Sebagai rumah sakit otak nasional, pelayanan RSPON menjadi standar bagi rumah sakit-rumah sakit lain. Saat ini RSPON sudah menjadi Hospital Base bagi para dokter neurologi. Mulai tahun 2025 ini juga ada 10 PPDS untuk semester 1.

“Selain mendidik PPDS, kami juga menerima stase dari beberapa universitas di beberapa daerah untuk riset, riset inilah yang sedang kita kembangkan sel bgsi tadi.”
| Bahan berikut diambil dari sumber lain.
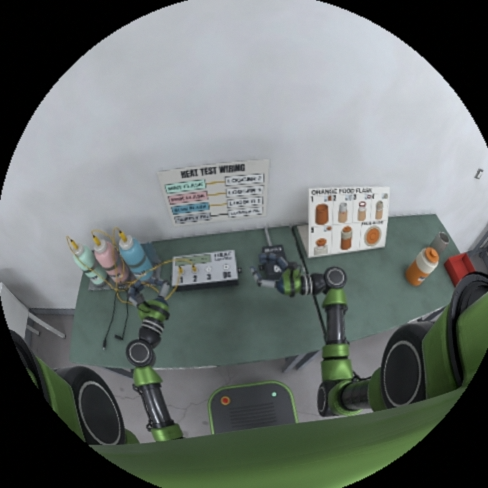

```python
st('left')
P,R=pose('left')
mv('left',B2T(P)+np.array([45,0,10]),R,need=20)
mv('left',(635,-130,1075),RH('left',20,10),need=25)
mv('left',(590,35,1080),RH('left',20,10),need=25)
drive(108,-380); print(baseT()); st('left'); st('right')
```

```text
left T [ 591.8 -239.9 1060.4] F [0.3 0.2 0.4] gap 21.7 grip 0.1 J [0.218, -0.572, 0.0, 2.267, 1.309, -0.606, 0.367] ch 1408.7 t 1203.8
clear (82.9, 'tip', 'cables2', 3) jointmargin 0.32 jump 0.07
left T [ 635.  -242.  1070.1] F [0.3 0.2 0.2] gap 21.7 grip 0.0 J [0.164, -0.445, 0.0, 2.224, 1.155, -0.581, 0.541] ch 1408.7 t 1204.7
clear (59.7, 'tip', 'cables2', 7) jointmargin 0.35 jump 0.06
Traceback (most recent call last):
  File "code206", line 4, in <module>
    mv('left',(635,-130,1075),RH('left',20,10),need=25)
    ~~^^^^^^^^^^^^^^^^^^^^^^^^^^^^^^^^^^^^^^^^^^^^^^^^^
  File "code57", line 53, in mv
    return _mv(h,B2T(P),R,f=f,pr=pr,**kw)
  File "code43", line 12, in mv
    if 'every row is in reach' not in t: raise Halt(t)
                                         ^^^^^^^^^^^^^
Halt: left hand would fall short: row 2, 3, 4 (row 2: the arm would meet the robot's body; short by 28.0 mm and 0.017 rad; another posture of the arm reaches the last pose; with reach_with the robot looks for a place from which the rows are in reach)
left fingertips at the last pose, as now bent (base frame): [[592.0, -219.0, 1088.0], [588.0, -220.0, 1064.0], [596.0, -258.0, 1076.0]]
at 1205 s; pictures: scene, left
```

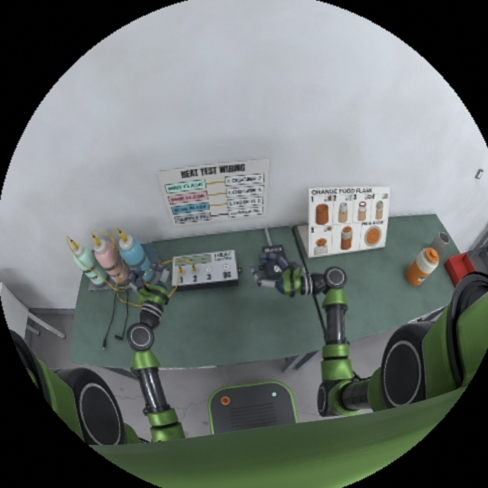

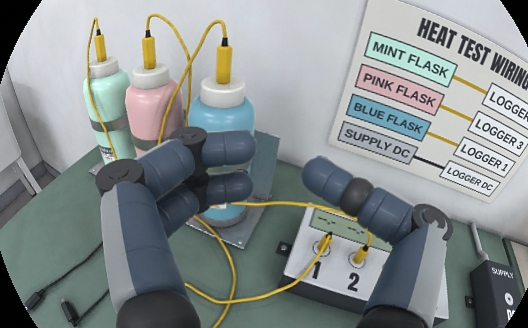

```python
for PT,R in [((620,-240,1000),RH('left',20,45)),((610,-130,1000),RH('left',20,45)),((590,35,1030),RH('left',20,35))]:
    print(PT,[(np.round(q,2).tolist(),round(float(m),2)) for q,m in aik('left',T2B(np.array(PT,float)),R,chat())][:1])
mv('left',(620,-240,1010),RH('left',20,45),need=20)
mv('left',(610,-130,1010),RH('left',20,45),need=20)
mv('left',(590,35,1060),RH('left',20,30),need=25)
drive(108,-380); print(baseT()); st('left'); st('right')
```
Adin berharap dari program ini nantinya akan menjawab kebutuhan akan tenaga medis, khususnya yang berkaitan dengan neurologi dan otak. Mutu tidak boleh lebih rendah, kemudian kurikulumnya lah harus sama karena berasal dari kolegium neurologi.

“Dengan penambahan lulusan PPDS dari Hospital Base yang nantinya akan ditempatkan di daerah-daerah yang saat ini belum ada neurologinya,” katanya.